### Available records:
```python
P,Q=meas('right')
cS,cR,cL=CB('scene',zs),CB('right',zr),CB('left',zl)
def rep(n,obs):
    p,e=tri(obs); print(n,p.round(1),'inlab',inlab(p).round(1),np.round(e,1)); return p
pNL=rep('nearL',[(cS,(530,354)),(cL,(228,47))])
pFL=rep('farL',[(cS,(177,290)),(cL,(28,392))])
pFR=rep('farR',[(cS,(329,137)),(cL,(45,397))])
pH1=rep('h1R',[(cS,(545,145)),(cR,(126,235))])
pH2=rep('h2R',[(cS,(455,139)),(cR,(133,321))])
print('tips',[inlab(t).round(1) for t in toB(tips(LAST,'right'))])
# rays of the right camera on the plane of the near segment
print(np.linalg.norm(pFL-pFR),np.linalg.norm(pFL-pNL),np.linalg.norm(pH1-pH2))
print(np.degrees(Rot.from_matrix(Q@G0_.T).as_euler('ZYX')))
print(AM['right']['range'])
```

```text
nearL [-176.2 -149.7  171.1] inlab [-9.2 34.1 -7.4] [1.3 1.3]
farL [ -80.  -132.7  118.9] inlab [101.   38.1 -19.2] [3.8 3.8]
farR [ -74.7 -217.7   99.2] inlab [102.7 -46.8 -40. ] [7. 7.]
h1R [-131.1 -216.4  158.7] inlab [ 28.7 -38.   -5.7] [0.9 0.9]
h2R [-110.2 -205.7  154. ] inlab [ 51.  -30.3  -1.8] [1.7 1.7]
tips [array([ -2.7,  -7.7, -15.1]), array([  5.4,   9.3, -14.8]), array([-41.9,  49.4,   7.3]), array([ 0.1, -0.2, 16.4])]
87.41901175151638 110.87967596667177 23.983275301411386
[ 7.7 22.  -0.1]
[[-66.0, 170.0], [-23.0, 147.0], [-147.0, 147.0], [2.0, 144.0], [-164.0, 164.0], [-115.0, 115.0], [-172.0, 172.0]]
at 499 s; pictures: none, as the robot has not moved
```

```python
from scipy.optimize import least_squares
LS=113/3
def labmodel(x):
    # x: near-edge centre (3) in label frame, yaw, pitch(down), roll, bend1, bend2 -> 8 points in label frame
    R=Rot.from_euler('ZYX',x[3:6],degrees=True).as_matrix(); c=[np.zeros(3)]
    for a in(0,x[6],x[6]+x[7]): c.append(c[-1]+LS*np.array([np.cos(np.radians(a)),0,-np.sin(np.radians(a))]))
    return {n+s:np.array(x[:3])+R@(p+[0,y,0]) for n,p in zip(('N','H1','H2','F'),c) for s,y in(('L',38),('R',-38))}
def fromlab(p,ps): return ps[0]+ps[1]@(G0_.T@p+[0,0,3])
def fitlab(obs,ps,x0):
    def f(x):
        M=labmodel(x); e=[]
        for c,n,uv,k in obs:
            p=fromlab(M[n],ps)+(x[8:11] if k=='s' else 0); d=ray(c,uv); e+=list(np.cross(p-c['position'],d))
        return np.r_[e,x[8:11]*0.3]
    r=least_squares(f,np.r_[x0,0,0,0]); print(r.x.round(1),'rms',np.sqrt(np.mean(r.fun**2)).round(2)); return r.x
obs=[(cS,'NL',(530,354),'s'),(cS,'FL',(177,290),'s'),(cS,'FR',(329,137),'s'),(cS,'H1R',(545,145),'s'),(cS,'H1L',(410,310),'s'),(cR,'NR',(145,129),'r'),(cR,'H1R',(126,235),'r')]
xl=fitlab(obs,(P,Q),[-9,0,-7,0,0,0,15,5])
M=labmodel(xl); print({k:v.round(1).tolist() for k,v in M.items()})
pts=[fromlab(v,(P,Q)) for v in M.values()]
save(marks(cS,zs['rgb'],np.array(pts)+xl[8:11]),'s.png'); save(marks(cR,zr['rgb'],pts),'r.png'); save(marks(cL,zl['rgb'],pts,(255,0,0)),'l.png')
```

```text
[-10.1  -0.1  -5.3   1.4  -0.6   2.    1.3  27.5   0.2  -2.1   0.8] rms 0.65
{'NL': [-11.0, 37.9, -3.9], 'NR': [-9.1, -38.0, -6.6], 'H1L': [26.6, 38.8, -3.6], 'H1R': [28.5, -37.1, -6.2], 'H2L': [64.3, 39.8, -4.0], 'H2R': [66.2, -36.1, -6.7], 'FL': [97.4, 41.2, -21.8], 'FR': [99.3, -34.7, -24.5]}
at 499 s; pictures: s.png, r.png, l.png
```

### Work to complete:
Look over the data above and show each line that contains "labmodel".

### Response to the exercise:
def labmodel(x):
        M=labmodel(x); e=[]
M=labmodel(xl); print({k:v.round(1).tolist() for k,v in M.items()})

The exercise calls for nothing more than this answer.